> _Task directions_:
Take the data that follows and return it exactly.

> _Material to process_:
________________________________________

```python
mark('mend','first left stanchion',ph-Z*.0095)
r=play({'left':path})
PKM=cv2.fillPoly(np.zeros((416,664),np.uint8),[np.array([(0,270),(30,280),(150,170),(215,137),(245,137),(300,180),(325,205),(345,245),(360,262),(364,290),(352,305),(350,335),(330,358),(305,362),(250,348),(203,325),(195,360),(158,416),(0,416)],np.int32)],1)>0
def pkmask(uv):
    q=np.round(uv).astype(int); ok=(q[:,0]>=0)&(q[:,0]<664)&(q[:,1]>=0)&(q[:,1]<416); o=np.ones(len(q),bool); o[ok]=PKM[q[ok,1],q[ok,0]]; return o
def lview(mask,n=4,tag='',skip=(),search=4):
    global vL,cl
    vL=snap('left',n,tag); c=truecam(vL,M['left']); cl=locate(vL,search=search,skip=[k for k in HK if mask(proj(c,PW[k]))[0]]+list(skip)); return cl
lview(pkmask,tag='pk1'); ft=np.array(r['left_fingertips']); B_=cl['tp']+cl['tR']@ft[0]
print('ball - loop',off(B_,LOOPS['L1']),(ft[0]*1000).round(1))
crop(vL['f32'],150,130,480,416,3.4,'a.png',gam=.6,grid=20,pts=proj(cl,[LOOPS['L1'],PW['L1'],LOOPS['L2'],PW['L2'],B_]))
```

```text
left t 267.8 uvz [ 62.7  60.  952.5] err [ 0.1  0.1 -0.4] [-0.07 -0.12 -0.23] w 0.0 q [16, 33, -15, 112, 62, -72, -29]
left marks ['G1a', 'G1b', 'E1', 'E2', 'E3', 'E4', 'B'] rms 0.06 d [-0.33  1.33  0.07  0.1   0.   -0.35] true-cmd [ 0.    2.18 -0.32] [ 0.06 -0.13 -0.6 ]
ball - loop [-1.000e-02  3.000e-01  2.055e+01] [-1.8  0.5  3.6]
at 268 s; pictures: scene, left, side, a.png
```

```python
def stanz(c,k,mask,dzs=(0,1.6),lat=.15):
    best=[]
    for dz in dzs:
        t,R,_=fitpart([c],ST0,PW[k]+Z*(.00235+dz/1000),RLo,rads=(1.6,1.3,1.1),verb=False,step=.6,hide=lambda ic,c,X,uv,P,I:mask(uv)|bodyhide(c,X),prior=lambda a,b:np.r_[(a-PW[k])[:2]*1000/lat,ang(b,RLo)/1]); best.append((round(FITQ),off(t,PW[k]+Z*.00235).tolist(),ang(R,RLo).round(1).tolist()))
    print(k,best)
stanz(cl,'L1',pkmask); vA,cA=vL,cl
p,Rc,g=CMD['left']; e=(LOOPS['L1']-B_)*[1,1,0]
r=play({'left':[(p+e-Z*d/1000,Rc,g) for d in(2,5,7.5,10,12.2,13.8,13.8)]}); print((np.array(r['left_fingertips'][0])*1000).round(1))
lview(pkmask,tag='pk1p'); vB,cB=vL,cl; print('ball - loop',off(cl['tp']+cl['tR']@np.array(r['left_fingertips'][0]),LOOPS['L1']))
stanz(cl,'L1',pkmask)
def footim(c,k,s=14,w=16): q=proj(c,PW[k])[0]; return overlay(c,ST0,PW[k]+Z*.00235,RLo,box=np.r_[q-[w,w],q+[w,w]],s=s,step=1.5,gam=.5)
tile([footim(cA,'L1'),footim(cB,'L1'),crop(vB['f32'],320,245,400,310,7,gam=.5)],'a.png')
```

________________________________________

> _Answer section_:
```python
mark('mend','first left stanchion',ph-Z*.0095)
r=play({'left':path})
PKM=cv2.fillPoly(np.zeros((416,664),np.uint8),[np.array([(0,270),(30,280),(150,170),(215,137),(245,137),(300,180),(325,205),(345,245),(360,262),(364,290),(352,305),(350,335),(330,358),(305,362),(250,348),(203,325),(195,360),(158,416),(0,416)],np.int32)],1)>0
def pkmask(uv):
    q=np.round(uv).astype(int); ok=(q[:,0]>=0)&(q[:,0]<664)&(q[:,1]>=0)&(q[:,1]<416); o=np.ones(len(q),bool); o[ok]=PKM[q[ok,1],q[ok,0]]; return o
def lview(mask,n=4,tag='',skip=(),search=4):
    global vL,cl
    vL=snap('left',n,tag); c=truecam(vL,M['left']); cl=locate(vL,search=search,skip=[k for k in HK if mask(proj(c,PW[k]))[0]]+list(skip)); return cl
lview(pkmask,tag='pk1'); ft=np.array(r['left_fingertips']); B_=cl['tp']+cl['tR']@ft[0]
print('ball - loop',off(B_,LOOPS['L1']),(ft[0]*1000).round(1))
crop(vL['f32'],150,130,480,416,3.4,'a.png',gam=.6,grid=20,pts=proj(cl,[LOOPS['L1'],PW['L1'],LOOPS['L2'],PW['L2'],B_]))
```

```text
left t 267.8 uvz [ 62.7  60.  952.5] err [ 0.1  0.1 -0.4] [-0.07 -0.12 -0.23] w 0.0 q [16, 33, -15, 112, 62, -72, -29]
left marks ['G1a', 'G1b', 'E1', 'E2', 'E3', 'E4', 'B'] rms 0.06 d [-0.33  1.33  0.07  0.1   0.   -0.35] true-cmd [ 0.    2.18 -0.32] [ 0.06 -0.13 -0.6 ]
ball - loop [-1.000e-02  3.000e-01  2.055e+01] [-1.8  0.5  3.6]
at 268 s; pictures: scene, left, side, a.png
```

```python
def stanz(c,k,mask,dzs=(0,1.6),lat=.15):
    best=[]
    for dz in dzs:
        t,R,_=fitpart([c],ST0,PW[k]+Z*(.00235+dz/1000),RLo,rads=(1.6,1.3,1.1),verb=False,step=.6,hide=lambda ic,c,X,uv,P,I:mask(uv)|bodyhide(c,X),prior=lambda a,b:np.r_[(a-PW[k])[:2]*1000/lat,ang(b,RLo)/1]); best.append((round(FITQ),off(t,PW[k]+Z*.00235).tolist(),ang(R,RLo).round(1).tolist()))
    print(k,best)
stanz(cl,'L1',pkmask); vA,cA=vL,cl
p,Rc,g=CMD['left']; e=(LOOPS['L1']-B_)*[1,1,0]
r=play({'left':[(p+e-Z*d/1000,Rc,g) for d in(2,5,7.5,10,12.2,13.8,13.8)]}); print((np.array(r['left_fingertips'][0])*1000).round(1))
lview(pkmask,tag='pk1p'); vB,cB=vL,cl; print('ball - loop',off(cl['tp']+cl['tR']@np.array(r['left_fingertips'][0]),LOOPS['L1']))
stanz(cl,'L1',pkmask)
def footim(c,k,s=14,w=16): q=proj(c,PW[k])[0]; return overlay(c,ST0,PW[k]+Z*.00235,RLo,box=np.r_[q-[w,w],q+[w,w]],s=s,step=1.5,gam=.5)
tile([footim(cA,'L1'),footim(cB,'L1'),crop(vB['f32'],320,245,400,310,7,gam=.5)],'a.png')
```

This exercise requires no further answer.